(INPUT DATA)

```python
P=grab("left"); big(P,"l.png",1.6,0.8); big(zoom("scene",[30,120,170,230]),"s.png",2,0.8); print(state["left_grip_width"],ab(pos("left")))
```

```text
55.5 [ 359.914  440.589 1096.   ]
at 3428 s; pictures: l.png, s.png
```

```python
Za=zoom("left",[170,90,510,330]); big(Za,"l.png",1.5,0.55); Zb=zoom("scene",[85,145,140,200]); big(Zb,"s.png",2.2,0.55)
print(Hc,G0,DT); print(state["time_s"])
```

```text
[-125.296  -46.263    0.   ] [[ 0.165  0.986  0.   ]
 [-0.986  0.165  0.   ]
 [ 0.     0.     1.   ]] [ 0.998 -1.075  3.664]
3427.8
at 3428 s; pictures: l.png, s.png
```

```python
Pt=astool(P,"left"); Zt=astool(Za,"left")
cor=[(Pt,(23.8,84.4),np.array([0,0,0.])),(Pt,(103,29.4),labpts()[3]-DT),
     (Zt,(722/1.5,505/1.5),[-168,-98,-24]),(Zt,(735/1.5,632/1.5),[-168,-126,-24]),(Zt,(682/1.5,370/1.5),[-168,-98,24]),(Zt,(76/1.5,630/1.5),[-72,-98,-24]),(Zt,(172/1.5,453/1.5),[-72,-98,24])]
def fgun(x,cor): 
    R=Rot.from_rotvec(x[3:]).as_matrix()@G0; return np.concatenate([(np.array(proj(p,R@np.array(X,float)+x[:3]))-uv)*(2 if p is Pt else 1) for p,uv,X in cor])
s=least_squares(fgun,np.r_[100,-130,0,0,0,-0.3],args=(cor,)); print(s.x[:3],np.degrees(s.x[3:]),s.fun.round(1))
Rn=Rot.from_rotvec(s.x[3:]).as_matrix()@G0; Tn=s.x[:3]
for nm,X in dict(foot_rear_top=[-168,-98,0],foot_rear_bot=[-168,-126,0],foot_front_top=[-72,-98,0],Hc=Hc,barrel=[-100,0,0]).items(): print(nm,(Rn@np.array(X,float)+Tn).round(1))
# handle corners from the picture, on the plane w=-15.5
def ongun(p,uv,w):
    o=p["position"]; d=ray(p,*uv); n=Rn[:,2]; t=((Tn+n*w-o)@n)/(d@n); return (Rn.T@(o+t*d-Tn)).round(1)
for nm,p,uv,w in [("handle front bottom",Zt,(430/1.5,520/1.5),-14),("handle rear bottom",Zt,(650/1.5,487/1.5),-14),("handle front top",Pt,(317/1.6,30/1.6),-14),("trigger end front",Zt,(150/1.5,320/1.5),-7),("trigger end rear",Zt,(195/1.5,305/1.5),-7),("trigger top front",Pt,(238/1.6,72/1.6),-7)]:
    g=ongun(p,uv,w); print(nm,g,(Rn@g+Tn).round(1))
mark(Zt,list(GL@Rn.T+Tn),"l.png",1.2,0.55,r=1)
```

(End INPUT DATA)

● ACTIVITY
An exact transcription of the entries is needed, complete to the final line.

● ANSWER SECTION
```python
P=grab("left"); big(P,"l.png",1.6,0.8); big(zoom("scene",[30,120,170,230]),"s.png",2,0.8); print(state["left_grip_width"],ab(pos("left")))
```

```text
55.5 [ 359.914  440.589 1096.   ]
at 3428 s; pictures: l.png, s.png
```

```python
Za=zoom("left",[170,90,510,330]); big(Za,"l.png",1.5,0.55); Zb=zoom("scene",[85,145,140,200]); big(Zb,"s.png",2.2,0.55)
print(Hc,G0,DT); print(state["time_s"])
```

```text
[-125.296  -46.263    0.   ] [[ 0.165  0.986  0.   ]
 [-0.986  0.165  0.   ]
 [ 0.     0.     1.   ]] [ 0.998 -1.075  3.664]
3427.8
at 3428 s; pictures: l.png, s.png
```

```python
Pt=astool(P,"left"); Zt=astool(Za,"left")
cor=[(Pt,(23.8,84.4),np.array([0,0,0.])),(Pt,(103,29.4),labpts()[3]-DT),
     (Zt,(722/1.5,505/1.5),[-168,-98,-24]),(Zt,(735/1.5,632/1.5),[-168,-126,-24]),(Zt,(682/1.5,370/1.5),[-168,-98,24]),(Zt,(76/1.5,630/1.5),[-72,-98,-24]),(Zt,(172/1.5,453/1.5),[-72,-98,24])]
def fgun(x,cor): 
    R=Rot.from_rotvec(x[3:]).as_matrix()@G0; return np.concatenate([(np.array(proj(p,R@np.array(X,float)+x[:3]))-uv)*(2 if p is Pt else 1) for p,uv,X in cor])
s=least_squares(fgun,np.r_[100,-130,0,0,0,-0.3],args=(cor,)); print(s.x[:3],np.degrees(s.x[3:]),s.fun.round(1))
Rn=Rot.from_rotvec(s.x[3:]).as_matrix()@G0; Tn=s.x[:3]
for nm,X in dict(foot_rear_top=[-168,-98,0],foot_rear_bot=[-168,-126,0],foot_front_top=[-72,-98,0],Hc=Hc,barrel=[-100,0,0]).items(): print(nm,(Rn@np.array(X,float)+Tn).round(1))
# handle corners from the picture, on the plane w=-15.5
def ongun(p,uv,w):
    o=p["position"]; d=ray(p,*uv); n=Rn[:,2]; t=((Tn+n*w-o)@n)/(d@n); return (Rn.T@(o+t*d-Tn)).round(1)
for nm,p,uv,w in [("handle front bottom",Zt,(430/1.5,520/1.5),-14),("handle rear bottom",Zt,(650/1.5,487/1.5),-14),("handle front top",Pt,(317/1.6,30/1.6),-14),("trigger end front",Zt,(150/1.5,320/1.5),-7),("trigger end rear",Zt,(195/1.5,305/1.5),-7),("trigger top front",Pt,(238/1.6,72/1.6),-7)]:
    g=ongun(p,uv,w); print(nm,g,(Rn@g+Tn).round(1))
mark(Zt,list(GL@Rn.T+Tn),"l.png",1.2,0.55,r=1)
```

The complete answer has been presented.